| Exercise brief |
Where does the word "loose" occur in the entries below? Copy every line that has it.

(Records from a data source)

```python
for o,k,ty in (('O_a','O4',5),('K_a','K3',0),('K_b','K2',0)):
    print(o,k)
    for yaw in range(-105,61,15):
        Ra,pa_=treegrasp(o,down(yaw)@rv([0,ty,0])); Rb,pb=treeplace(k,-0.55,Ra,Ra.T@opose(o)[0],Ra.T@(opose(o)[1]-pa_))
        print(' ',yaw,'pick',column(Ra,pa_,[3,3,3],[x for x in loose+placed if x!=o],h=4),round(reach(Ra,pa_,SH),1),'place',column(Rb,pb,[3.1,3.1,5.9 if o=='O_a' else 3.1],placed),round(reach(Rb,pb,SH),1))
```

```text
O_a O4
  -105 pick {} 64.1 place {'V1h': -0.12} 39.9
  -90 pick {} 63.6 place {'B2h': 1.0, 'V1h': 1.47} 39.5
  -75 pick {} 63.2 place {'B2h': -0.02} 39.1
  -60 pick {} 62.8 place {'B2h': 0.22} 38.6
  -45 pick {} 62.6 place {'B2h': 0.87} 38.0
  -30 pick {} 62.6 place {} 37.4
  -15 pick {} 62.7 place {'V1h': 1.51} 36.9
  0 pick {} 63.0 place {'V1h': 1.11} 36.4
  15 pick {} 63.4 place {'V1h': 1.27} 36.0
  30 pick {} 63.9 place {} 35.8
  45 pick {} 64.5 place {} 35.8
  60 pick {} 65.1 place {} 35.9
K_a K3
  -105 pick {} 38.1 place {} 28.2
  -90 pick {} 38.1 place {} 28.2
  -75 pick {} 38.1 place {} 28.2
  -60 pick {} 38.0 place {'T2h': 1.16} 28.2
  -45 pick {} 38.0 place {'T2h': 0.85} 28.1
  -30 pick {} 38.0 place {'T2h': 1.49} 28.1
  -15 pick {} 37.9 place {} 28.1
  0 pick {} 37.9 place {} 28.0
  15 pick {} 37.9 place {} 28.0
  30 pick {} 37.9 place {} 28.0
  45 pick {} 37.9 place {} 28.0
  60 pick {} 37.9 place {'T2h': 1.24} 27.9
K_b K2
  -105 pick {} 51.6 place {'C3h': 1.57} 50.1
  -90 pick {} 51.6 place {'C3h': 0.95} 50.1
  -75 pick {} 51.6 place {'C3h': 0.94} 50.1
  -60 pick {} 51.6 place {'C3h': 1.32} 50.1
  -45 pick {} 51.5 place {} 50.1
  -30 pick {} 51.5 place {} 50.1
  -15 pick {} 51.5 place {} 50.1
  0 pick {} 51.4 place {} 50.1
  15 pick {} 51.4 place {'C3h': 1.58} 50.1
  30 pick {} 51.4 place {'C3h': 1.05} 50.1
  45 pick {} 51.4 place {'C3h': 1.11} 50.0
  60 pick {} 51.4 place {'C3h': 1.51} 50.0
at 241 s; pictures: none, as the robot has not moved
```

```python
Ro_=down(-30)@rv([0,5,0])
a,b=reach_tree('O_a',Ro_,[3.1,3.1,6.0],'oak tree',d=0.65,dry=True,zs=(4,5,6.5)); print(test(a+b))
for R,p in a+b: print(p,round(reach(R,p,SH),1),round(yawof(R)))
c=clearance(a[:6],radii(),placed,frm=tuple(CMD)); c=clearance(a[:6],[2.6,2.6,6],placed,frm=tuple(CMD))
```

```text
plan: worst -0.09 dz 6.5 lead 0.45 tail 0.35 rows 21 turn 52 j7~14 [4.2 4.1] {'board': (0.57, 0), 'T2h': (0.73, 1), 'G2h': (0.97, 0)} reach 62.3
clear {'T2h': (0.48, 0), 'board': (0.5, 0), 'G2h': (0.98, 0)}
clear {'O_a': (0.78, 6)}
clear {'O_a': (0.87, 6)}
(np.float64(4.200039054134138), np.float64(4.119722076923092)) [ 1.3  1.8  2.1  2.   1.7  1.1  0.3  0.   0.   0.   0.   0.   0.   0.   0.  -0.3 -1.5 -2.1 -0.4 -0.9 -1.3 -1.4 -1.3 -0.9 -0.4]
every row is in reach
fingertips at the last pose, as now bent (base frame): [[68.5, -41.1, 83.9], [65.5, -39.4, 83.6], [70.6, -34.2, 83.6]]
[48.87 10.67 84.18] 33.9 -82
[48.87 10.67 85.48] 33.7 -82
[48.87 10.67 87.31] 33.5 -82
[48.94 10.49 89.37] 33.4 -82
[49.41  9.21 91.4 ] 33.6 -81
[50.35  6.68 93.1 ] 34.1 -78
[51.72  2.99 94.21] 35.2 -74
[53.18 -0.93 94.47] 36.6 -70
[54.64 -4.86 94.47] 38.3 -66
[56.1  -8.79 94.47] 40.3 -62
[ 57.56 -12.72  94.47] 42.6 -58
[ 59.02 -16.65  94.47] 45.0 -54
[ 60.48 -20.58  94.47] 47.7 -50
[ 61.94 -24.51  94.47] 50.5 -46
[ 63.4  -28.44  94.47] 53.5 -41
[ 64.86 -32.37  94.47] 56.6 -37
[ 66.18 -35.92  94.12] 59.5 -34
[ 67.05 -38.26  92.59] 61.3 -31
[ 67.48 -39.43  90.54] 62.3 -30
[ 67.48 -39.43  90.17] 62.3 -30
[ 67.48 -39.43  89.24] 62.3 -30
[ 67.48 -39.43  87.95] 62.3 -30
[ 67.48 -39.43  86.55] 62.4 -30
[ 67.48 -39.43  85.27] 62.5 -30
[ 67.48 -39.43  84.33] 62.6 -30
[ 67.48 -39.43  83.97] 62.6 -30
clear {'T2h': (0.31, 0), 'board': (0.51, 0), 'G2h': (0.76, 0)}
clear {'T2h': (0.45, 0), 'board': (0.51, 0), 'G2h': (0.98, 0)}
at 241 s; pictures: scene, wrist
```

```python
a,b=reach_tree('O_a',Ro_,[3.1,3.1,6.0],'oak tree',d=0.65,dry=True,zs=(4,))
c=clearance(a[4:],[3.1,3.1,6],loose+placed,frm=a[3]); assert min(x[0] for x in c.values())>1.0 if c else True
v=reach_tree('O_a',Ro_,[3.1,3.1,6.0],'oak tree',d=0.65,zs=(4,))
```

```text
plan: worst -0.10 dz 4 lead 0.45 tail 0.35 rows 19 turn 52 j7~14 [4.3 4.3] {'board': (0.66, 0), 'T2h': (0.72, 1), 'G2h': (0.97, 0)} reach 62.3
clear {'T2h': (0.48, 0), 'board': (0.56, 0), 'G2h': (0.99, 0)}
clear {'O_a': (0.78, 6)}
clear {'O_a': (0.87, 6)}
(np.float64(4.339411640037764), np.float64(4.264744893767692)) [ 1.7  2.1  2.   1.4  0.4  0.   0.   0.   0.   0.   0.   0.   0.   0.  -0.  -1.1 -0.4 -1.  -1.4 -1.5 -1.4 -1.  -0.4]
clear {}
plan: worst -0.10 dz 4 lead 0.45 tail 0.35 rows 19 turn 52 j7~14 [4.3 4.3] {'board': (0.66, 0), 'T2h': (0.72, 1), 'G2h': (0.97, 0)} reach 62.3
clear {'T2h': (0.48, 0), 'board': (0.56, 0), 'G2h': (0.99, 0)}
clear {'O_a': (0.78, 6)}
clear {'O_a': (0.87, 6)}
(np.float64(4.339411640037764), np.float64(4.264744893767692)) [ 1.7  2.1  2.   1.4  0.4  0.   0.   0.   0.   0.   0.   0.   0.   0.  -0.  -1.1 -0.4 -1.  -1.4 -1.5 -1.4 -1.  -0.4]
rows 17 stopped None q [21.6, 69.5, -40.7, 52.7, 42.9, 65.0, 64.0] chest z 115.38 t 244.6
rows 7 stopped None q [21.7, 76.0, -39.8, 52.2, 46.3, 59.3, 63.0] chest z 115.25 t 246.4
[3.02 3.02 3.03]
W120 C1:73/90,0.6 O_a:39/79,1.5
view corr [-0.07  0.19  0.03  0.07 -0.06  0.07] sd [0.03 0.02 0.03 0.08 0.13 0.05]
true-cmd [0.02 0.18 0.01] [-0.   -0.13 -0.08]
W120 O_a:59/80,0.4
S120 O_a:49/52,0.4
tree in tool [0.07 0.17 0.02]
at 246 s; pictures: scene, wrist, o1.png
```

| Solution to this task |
        print(' ',yaw,'pick',column(Ra,pa_,[3,3,3],[x for x in loose+placed if x!=o],h=4),round(reach(Ra,pa_,SH),1),'place',column(Rb,pb,[3.1,3.1,5.9 if o=='O_a' else 3.1],placed),round(reach(Rb,pb,SH),1))
c=clearance(a[4:],[3.1,3.1,6],loose+placed,frm=a[3]); assert min(x[0] for x in c.values())>1.0 if c else True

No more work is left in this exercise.